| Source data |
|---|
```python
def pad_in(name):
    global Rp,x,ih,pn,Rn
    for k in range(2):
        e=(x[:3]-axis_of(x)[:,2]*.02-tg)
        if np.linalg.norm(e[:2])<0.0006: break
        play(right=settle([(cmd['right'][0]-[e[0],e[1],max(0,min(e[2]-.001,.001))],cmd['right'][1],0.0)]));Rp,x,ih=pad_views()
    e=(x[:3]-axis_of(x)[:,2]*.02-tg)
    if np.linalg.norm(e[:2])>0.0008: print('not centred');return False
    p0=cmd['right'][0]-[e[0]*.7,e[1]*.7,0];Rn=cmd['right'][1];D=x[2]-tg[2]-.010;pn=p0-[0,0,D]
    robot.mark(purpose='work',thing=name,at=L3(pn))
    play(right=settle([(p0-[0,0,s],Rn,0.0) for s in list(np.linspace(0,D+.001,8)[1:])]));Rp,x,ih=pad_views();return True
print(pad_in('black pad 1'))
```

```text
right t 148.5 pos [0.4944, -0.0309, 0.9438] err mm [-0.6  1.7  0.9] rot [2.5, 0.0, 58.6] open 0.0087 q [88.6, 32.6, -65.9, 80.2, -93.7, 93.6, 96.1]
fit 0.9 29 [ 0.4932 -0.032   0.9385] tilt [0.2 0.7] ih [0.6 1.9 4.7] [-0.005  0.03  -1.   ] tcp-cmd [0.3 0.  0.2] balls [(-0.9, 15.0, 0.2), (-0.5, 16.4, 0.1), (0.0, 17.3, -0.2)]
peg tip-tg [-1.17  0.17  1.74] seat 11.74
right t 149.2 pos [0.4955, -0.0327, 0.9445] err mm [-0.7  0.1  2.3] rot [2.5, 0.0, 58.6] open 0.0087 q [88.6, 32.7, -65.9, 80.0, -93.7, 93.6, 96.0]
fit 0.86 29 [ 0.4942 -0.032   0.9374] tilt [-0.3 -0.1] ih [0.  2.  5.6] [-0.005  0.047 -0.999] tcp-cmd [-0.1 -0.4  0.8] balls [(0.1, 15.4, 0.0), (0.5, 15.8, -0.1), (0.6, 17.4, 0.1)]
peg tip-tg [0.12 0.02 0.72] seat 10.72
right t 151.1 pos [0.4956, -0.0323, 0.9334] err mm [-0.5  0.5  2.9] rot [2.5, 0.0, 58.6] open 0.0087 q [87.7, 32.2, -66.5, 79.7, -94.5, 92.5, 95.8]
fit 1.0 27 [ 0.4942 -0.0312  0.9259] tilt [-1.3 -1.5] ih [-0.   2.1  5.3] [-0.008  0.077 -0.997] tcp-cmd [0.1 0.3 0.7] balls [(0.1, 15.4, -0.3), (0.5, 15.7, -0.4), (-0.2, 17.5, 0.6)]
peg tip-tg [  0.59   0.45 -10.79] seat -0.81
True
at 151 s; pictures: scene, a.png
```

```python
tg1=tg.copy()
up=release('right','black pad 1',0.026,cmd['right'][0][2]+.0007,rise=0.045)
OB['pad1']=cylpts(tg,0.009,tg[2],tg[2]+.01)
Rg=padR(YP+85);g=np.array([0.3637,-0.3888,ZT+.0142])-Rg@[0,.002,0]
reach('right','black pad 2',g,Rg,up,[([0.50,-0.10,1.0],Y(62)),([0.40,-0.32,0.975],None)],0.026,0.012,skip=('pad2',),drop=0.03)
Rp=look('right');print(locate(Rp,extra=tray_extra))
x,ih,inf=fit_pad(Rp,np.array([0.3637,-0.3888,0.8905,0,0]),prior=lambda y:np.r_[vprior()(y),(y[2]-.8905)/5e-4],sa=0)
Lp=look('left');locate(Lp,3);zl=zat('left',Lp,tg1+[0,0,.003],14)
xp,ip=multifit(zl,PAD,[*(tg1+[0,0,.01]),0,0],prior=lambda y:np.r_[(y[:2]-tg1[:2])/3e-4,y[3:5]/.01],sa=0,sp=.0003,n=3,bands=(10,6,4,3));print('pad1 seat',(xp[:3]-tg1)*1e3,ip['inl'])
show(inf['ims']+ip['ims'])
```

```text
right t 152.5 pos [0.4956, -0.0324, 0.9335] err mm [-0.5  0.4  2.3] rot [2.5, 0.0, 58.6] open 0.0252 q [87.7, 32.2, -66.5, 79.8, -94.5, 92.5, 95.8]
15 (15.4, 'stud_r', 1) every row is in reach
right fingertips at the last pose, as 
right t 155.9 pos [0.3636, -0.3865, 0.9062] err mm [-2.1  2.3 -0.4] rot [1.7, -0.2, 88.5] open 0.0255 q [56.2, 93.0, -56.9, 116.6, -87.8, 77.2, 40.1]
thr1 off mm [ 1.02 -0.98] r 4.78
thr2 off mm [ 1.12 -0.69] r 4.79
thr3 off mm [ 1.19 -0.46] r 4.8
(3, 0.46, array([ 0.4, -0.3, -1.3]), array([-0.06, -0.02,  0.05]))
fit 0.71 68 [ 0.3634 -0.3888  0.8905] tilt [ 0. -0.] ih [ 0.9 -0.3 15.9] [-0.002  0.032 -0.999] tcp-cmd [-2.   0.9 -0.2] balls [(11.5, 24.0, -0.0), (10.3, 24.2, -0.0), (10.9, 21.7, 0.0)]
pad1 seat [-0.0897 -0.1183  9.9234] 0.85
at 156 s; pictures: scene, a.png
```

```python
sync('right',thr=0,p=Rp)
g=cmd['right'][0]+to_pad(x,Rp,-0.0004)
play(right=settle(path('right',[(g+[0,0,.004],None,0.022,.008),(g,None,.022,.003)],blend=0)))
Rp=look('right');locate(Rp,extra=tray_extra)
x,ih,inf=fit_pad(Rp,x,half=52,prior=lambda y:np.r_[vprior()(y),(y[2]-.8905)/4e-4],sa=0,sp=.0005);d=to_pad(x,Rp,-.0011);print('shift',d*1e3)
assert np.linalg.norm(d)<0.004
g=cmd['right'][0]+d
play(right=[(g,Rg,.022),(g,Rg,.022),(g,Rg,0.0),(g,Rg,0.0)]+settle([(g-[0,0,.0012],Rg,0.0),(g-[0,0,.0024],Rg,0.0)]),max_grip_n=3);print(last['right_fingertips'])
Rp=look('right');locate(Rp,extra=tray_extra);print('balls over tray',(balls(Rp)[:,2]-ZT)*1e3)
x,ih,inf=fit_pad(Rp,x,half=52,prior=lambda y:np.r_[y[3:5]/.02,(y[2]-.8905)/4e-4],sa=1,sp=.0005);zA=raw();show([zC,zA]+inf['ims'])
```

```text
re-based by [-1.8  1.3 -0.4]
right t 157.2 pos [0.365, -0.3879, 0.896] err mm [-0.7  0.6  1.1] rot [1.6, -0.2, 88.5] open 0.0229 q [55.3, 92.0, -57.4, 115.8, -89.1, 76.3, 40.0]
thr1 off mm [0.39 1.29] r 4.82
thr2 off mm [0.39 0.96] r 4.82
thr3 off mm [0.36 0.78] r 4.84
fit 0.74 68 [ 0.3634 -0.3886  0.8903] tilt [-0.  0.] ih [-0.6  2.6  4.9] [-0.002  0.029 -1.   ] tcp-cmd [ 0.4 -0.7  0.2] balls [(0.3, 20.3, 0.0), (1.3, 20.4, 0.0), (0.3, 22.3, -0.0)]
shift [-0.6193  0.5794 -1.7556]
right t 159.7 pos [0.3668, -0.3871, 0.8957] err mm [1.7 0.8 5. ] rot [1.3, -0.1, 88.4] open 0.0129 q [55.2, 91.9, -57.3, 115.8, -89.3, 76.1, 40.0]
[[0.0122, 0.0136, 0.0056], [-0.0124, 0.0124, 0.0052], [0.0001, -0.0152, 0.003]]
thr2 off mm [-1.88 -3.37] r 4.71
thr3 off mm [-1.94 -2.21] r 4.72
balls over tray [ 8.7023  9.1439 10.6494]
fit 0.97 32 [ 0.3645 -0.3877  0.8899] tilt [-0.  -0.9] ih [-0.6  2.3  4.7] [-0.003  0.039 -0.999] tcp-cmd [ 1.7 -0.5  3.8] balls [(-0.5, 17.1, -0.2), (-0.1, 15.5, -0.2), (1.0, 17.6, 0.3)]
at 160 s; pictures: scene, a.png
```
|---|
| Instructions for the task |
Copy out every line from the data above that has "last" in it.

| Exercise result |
right fingertips at the last pose, as 
play(right=[(g,Rg,.022),(g,Rg,.022),(g,Rg,0.0),(g,Rg,0.0)]+settle([(g-[0,0,.0012],Rg,0.0),(g-[0,0,.0024],Rg,0.0)]),max_grip_n=3);print(last['right_fingertips'])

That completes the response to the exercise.